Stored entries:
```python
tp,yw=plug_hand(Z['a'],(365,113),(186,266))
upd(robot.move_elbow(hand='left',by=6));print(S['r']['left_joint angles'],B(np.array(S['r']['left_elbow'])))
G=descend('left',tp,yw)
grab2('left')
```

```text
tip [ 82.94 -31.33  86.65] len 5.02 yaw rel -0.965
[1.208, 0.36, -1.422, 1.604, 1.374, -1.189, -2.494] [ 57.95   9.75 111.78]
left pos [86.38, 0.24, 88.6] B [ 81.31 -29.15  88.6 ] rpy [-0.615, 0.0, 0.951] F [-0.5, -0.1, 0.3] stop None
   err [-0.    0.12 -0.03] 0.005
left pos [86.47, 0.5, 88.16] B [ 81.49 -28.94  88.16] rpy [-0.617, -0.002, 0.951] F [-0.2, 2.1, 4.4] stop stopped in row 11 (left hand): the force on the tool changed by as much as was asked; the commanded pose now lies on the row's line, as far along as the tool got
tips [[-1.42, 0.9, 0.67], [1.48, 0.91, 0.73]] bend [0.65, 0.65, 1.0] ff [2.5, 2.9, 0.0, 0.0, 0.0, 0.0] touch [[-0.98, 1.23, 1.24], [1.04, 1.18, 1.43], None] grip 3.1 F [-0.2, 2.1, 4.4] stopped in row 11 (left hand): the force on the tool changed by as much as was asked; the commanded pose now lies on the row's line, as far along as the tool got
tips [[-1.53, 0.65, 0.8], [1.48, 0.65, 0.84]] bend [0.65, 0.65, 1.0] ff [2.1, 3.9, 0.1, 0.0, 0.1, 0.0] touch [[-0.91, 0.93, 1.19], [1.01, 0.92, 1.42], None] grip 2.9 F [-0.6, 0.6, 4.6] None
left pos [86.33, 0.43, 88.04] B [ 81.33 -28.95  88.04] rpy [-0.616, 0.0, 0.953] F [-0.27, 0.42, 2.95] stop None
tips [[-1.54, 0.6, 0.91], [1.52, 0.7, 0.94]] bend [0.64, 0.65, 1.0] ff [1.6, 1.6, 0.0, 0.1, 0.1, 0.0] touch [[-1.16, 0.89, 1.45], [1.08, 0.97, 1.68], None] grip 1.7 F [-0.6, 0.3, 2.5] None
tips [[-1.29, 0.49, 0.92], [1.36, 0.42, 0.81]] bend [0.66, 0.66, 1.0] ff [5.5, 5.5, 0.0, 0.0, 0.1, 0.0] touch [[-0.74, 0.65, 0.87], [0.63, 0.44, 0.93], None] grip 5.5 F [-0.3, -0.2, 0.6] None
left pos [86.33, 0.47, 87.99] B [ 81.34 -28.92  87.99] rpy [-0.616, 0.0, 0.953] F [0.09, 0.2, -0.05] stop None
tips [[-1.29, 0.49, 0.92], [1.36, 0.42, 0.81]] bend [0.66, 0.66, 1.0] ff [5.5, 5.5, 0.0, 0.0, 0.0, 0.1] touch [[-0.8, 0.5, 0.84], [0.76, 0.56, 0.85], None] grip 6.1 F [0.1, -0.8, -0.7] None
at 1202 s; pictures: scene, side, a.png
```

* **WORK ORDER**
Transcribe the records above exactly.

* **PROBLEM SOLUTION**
```python
tp,yw=plug_hand(Z['a'],(365,113),(186,266))
upd(robot.move_elbow(hand='left',by=6));print(S['r']['left_joint angles'],B(np.array(S['r']['left_elbow'])))
G=descend('left',tp,yw)
grab2('left')
```

```text
tip [ 82.94 -31.33  86.65] len 5.02 yaw rel -0.965
[1.208, 0.36, -1.422, 1.604, 1.374, -1.189, -2.494] [ 57.95   9.75 111.78]
left pos [86.38, 0.24, 88.6] B [ 81.31 -29.15  88.6 ] rpy [-0.615, 0.0, 0.951] F [-0.5, -0.1, 0.3] stop None
   err [-0.    0.12 -0.03] 0.005
left pos [86.47, 0.5, 88.16] B [ 81.49 -28.94  88.16] rpy [-0.617, -0.002, 0.951] F [-0.2, 2.1, 4.4] stop stopped in row 11 (left hand): the force on the tool changed by as much as was asked; the commanded pose now lies on the row's line, as far along as the tool got
tips [[-1.42, 0.9, 0.67], [1.48, 0.91, 0.73]] bend [0.65, 0.65, 1.0] ff [2.5, 2.9, 0.0, 0.0, 0.0, 0.0] touch [[-0.98, 1.23, 1.24], [1.04, 1.18, 1.43], None] grip 3.1 F [-0.2, 2.1, 4.4] stopped in row 11 (left hand): the force on the tool changed by as much as was asked; the commanded pose now lies on the row's line, as far along as the tool got
tips [[-1.53, 0.65, 0.8], [1.48, 0.65, 0.84]] bend [0.65, 0.65, 1.0] ff [2.1, 3.9, 0.1, 0.0, 0.1, 0.0] touch [[-0.91, 0.93, 1.19], [1.01, 0.92, 1.42], None] grip 2.9 F [-0.6, 0.6, 4.6] None
left pos [86.33, 0.43, 88.04] B [ 81.33 -28.95  88.04] rpy [-0.616, 0.0, 0.953] F [-0.27, 0.42, 2.95] stop None
tips [[-1.54, 0.6, 0.91], [1.52, 0.7, 0.94]] bend [0.64, 0.65, 1.0] ff [1.6, 1.6, 0.0, 0.1, 0.1, 0.0] touch [[-1.16, 0.89, 1.45], [1.08, 0.97, 1.68], None] grip 1.7 F [-0.6, 0.3, 2.5] None
tips [[-1.29, 0.49, 0.92], [1.36, 0.42, 0.81]] bend [0.66, 0.66, 1.0] ff [5.5, 5.5, 0.0, 0.0, 0.1, 0.0] touch [[-0.74, 0.65, 0.87], [0.63, 0.44, 0.93], None] grip 5.5 F [-0.3, -0.2, 0.6] None
left pos [86.33, 0.47, 87.99] B [ 81.34 -28.92  87.99] rpy [-0.616, 0.0, 0.953] F [0.09, 0.2, -0.05] stop None
tips [[-1.29, 0.49, 0.92], [1.36, 0.42, 0.81]] bend [0.66, 0.66, 1.0] ff [5.5, 5.5, 0.0, 0.0, 0.0, 0.1] touch [[-0.8, 0.5, 0.84], [0.76, 0.56, 0.85], None] grip 6.1 F [0.1, -0.8, -0.7] None
at 1202 s; pictures: scene, side, a.png
```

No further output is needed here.